A lo lejos aún se puede ver la torre de la iglesia, la única edificación de dos pisos que sobrevive como testigo de pasados compromisos con la fe que, en todo caso, no conjuraron la tragedia. Su techo a dos aguas, pintado de un rojo envejecido por el sol, destaca en medio de la maleza que cubre la superficie del pueblo. En la punta, un halcón descansa sobre la cruz de madera. Las dos puertas principales, hechas con listones de madera, ya podridas por las lluvias, dan entrada a un salón donde la luz se cuela entre los vitrales laterales. En aquella iglesia se celebraron por décadas los rituales católicos. Un sacerdote venía una vez al año. 

Alguien todavía le rinde honores a la Virgen del Carmen, patrona de los pescadores: ha dejado sobre el mesón del altar los restos de las velas que, por lo que se ve, encienden de vez en cuando y unas flores marchitas. En sus festividades tradicionales, cada 16 de julio, los congueros vestían sus casas con banderines blancos y amarillos para recibirla. 

La huída

Tany siempre vivió solo y se fue solo. Al nacer lo bautizaron como Nerio Ángel Romero y pasó 60 años en Congo Mirador, donde nacieron sus padres. Su palafito, uno de los más grandes del lugar, lo mudaron a la laguna de Ologá cuando la sedimentación se hizo irreversible. El nuevo destino está como a 20 minutos al norte en lancha. 

Ologá carece de la efervescencia del pueblo donde vivió toda su vida. Cuando llegó había unos 25 palafitos. En uno de ellos vivía una sobrina, y en otro, un medio hermano. La razón de que otros congueros no siguieran ese éxodo a la laguna de Ologá tuvo que ver con una vieja rivalidad entre pueblos cuyo origen ya nadie recuerda. “Le propuse a mis padres mudarnos al pueblo vecino pero no quisieron”, recuerda Nataly por su parte.

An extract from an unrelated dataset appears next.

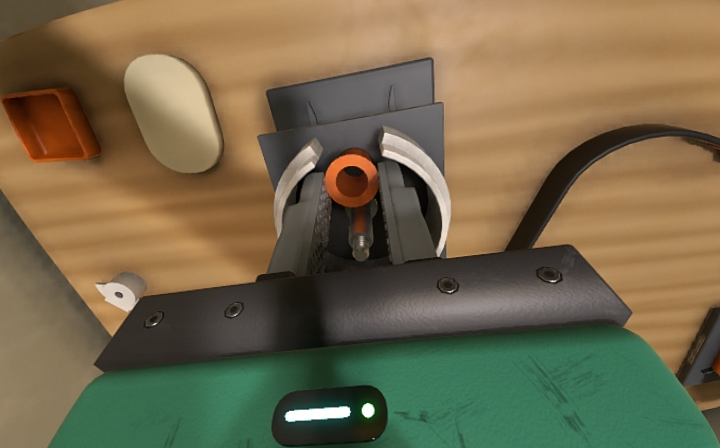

La casa de Tany tiene tres áreas, un muelle y un cuarto de baño, con un depósito de agua subterránea que extraen con una bomba. Cuenta con una terraza en el frente y otra en la parte posterior, que se comunican cruzando la amplia cocina. Tany mantiene las puertas abiertas, como para que la brisa barra los recuerdos. En una de las terrazas se sienta a machetear el pescado para sacarle las vísceras y arrojarlas al lago, donde los bagres hacen fiesta. A los lados, dos pequeños rectángulos de latón hacen las veces de habitaciones para recibir a los visitantes que llegan de otras partes del mundo y recorren las riberas lacustres en una excursión de casi tres horas que parte desde Puerto Concha. 

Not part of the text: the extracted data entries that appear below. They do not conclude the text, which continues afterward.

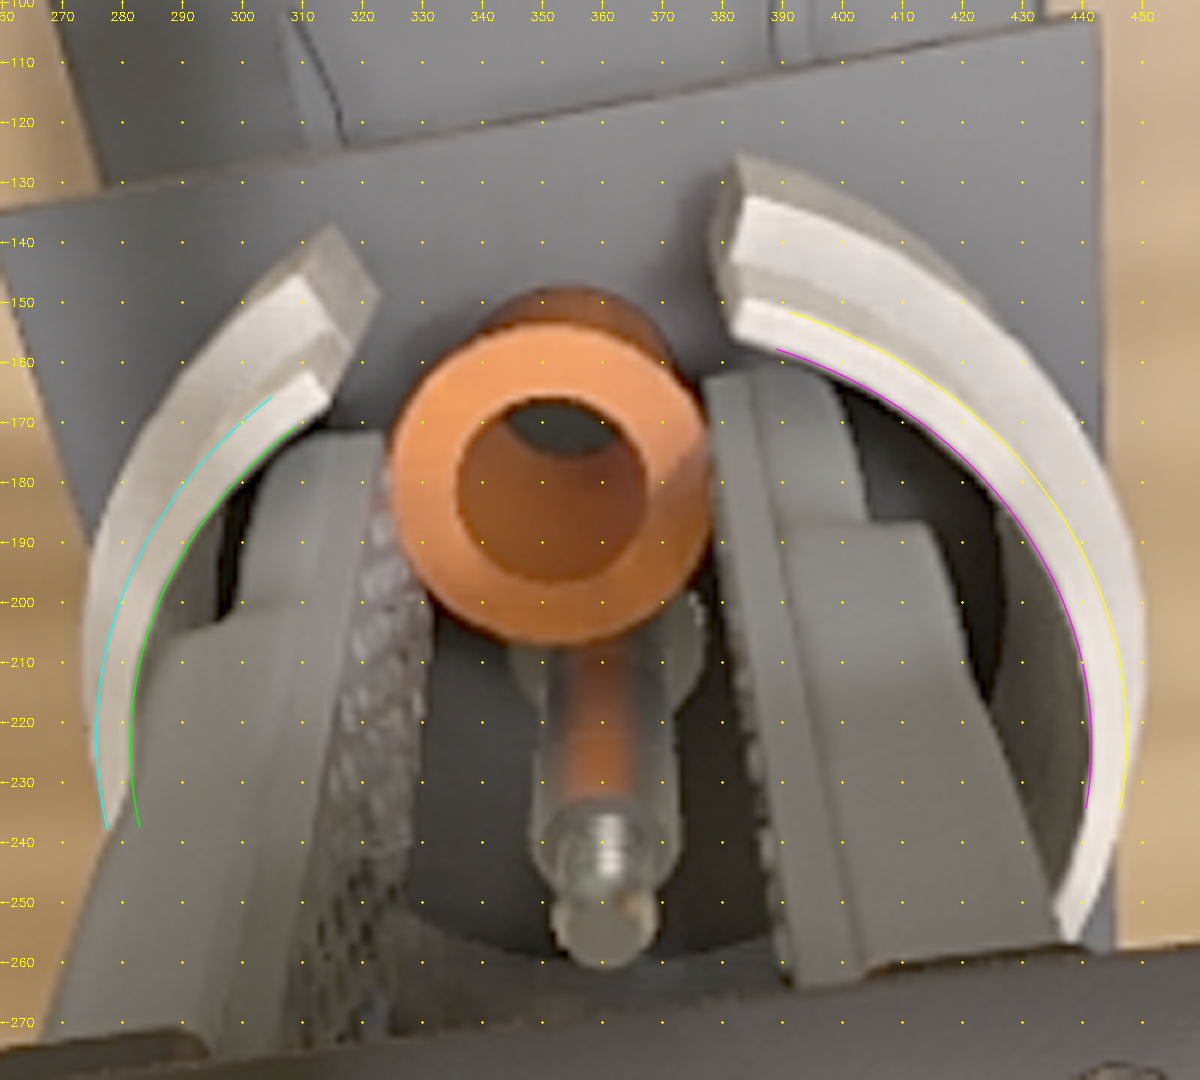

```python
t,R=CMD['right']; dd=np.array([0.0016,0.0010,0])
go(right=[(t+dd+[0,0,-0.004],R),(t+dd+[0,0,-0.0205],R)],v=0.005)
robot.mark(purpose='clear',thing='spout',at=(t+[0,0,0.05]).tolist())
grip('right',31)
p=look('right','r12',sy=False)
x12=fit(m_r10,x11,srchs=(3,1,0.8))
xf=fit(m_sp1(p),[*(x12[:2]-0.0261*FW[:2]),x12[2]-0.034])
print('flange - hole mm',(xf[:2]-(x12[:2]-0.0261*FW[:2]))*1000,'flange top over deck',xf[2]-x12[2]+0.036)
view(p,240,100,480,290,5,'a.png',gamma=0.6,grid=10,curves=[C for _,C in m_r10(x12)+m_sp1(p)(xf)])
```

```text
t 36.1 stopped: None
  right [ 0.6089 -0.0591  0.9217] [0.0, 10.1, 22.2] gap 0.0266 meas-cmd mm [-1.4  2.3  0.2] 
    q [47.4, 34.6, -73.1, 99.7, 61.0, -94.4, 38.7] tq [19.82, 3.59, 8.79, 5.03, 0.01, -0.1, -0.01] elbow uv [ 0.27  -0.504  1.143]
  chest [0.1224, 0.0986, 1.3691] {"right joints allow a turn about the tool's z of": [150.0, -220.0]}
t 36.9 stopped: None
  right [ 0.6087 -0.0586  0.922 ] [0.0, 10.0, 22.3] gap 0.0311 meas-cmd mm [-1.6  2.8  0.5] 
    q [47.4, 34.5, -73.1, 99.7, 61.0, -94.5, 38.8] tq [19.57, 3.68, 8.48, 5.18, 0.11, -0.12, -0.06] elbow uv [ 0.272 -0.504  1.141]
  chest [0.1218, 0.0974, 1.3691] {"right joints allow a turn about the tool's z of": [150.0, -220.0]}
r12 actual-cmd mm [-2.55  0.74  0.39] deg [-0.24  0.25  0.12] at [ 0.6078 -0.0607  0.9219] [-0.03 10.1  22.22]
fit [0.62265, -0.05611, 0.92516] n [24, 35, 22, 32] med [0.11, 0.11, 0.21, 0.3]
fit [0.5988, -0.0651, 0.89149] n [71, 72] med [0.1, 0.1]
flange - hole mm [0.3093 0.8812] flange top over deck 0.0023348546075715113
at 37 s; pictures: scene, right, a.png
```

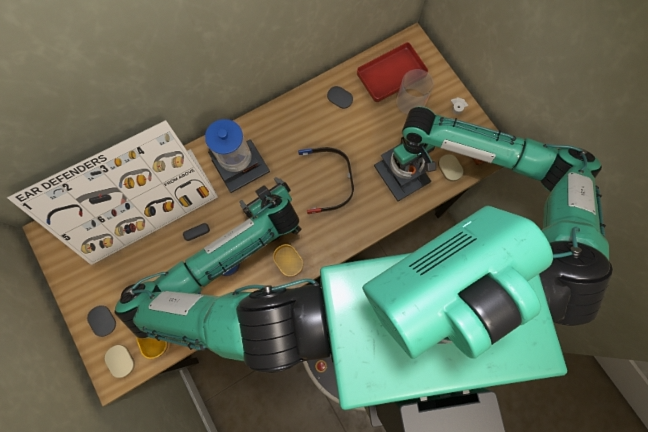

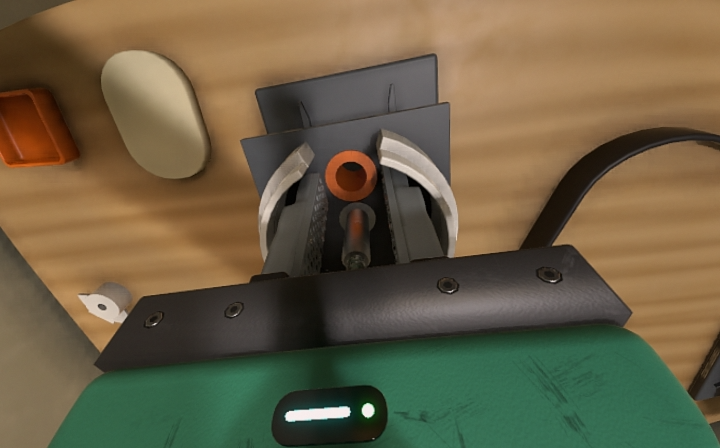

Antes de mudarse a Ologá, el pueblo contaba con electricidad. Pero desde hace cinco años el generador central no funciona. Así que Tany ahora saca provecho de una pequeña planta eléctrica propia, que trabaja con gasolina. El combustible se ha vuelto tan preciado como el oro y la sal. Es una señal de estatus para aquellos que intentan mejorar sus condiciones de vida. 

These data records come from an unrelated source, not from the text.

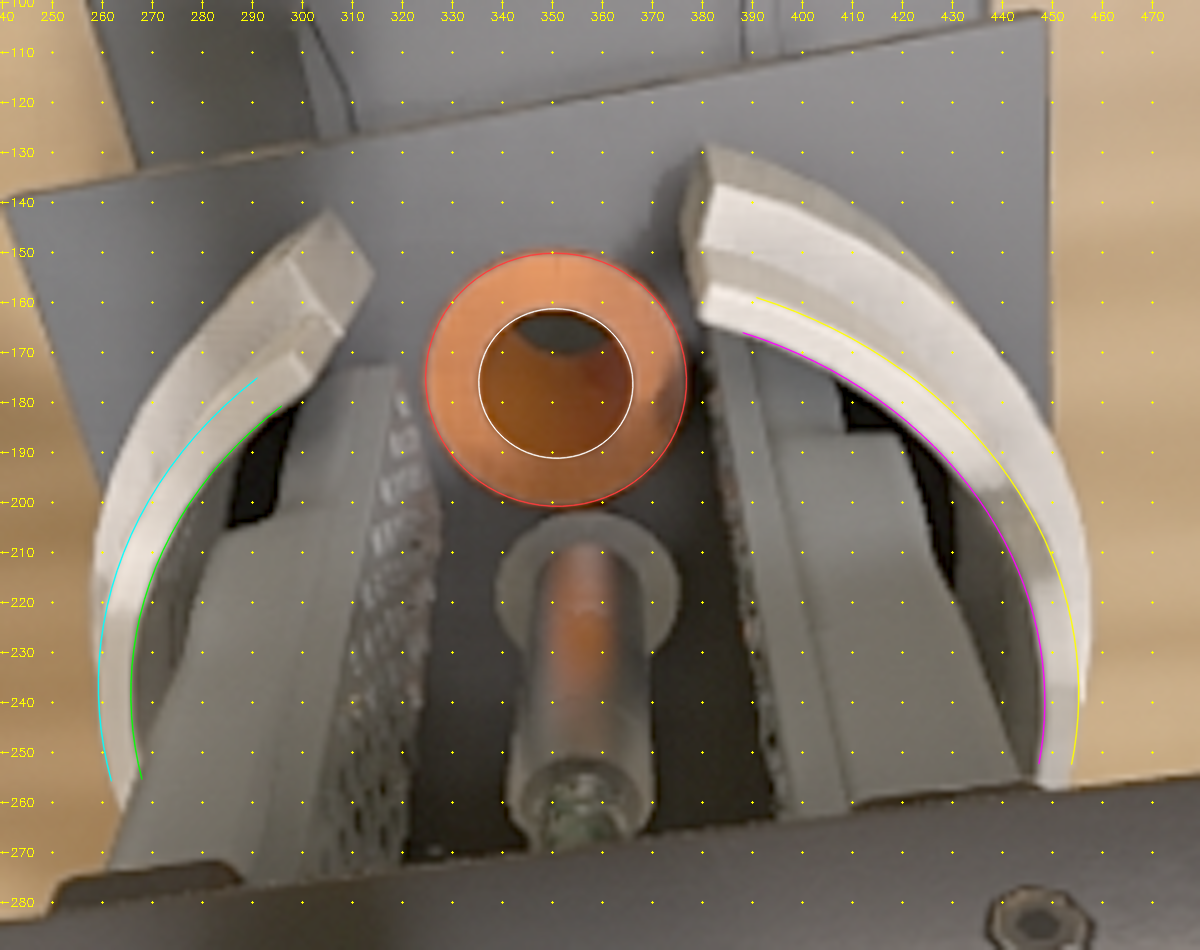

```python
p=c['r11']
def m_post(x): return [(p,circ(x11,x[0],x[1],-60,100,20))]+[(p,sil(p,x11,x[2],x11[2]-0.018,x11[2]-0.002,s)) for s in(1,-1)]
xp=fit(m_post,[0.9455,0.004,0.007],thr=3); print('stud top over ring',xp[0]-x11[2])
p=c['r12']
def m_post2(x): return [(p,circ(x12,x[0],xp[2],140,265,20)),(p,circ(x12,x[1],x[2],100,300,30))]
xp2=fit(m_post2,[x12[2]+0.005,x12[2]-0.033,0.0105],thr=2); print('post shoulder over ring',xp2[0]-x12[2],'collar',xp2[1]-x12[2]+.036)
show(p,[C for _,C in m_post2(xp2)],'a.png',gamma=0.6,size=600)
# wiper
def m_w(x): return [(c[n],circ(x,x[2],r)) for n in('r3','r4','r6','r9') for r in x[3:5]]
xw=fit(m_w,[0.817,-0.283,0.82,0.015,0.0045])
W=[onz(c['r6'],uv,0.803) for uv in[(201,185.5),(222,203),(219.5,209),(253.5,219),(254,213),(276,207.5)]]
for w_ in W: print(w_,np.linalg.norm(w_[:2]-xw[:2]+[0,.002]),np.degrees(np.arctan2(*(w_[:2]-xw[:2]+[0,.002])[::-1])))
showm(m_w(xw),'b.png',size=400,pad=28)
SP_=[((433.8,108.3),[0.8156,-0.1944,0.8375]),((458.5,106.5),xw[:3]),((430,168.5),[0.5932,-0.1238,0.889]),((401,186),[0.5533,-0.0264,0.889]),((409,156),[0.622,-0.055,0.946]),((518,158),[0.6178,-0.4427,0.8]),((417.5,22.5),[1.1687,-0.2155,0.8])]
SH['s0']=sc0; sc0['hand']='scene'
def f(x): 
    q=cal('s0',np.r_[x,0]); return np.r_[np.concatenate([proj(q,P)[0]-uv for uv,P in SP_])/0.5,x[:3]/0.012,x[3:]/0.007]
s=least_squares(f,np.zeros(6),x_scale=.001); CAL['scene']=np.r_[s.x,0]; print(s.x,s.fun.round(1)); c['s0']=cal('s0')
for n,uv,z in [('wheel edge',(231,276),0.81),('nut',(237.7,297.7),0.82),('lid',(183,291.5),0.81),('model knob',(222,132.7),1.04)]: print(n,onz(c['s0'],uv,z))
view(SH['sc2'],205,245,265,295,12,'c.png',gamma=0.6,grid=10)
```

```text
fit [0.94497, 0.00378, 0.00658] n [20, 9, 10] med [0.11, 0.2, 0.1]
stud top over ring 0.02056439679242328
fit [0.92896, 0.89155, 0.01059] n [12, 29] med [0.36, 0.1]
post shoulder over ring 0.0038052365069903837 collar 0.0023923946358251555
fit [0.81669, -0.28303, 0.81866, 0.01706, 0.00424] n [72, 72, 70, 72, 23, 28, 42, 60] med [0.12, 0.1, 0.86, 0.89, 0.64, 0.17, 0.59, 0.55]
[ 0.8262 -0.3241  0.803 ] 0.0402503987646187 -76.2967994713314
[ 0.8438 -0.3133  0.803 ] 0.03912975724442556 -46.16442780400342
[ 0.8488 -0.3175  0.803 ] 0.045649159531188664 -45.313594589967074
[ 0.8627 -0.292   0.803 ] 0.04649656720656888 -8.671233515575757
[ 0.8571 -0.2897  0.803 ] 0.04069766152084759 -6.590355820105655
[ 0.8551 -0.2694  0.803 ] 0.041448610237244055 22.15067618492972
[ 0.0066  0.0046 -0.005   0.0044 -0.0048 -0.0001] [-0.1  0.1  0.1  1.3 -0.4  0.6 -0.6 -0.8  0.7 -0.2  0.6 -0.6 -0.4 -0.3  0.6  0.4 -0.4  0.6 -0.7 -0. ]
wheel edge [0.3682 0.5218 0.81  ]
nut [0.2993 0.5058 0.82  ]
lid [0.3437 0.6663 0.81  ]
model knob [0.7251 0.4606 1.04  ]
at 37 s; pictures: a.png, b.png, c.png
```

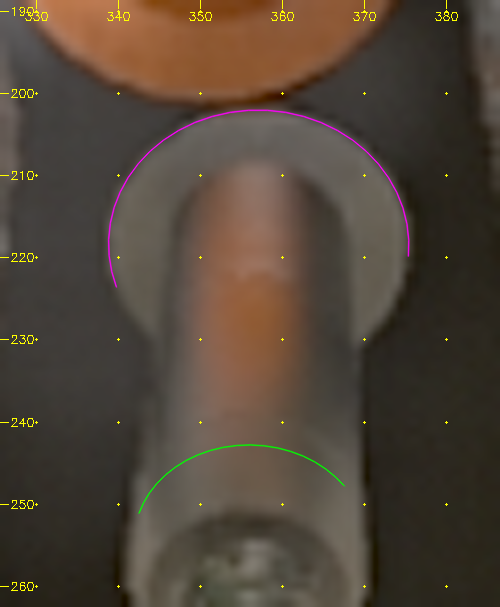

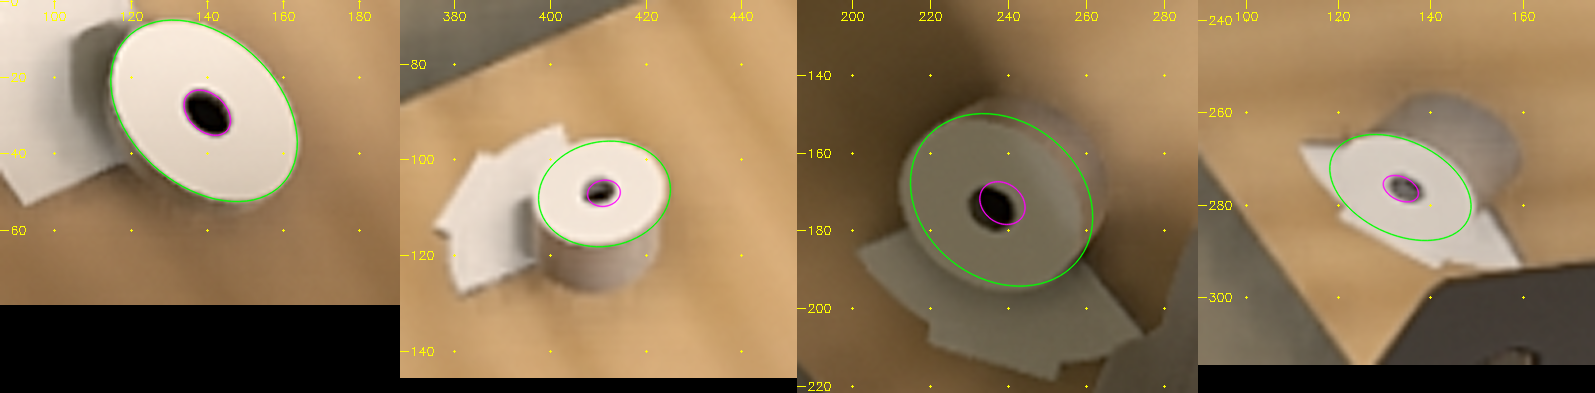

“El turismo lo aprendí en Congo”, cuenta Tany mientras espanta a los niños que llegan en grupo a su casa para ver a los extraños y pedirles un regalo. “Hay que cuidar al turista para que vuelva. ¿Usted vuelve?”, pregunta con inocencia aquel señor que sonríe con las encías desnudas. Sus grupos más grandes han sido de 16 personas y los que más tiempo se han quedado son los científicos que van detrás del Relámpago del Catatumbo, patrimonio natural del estado Zulia desde 2005.

“De la NASA han venido”, cuenta Chelo Morales a los nuevos visitantes, orgulloso de que la agencia aeroespacial estadounidense reseñe el fenómeno. Los científicos han registrado 250 relámpagos por kilómetro cuadrado en el Catatumbo, la mayor concentración de rayos en el mundo.

Los desplazados de Congo Mirador llegaron a otros pueblos de agua y rancherías como La Punta del Sur, en otra parte de la desembocadura del río Catatumbo. Pero en ninguna parte se sienten a salvo. Todos temen que les persiga en sus nuevos destinos la misma suerte de Congo Mirador. El silencio se impuso. Nadie menciona a Chávez o Maduro, tampoco a la oposición. No importa quién sea el gobernante de turno, ya no confían en ninguno.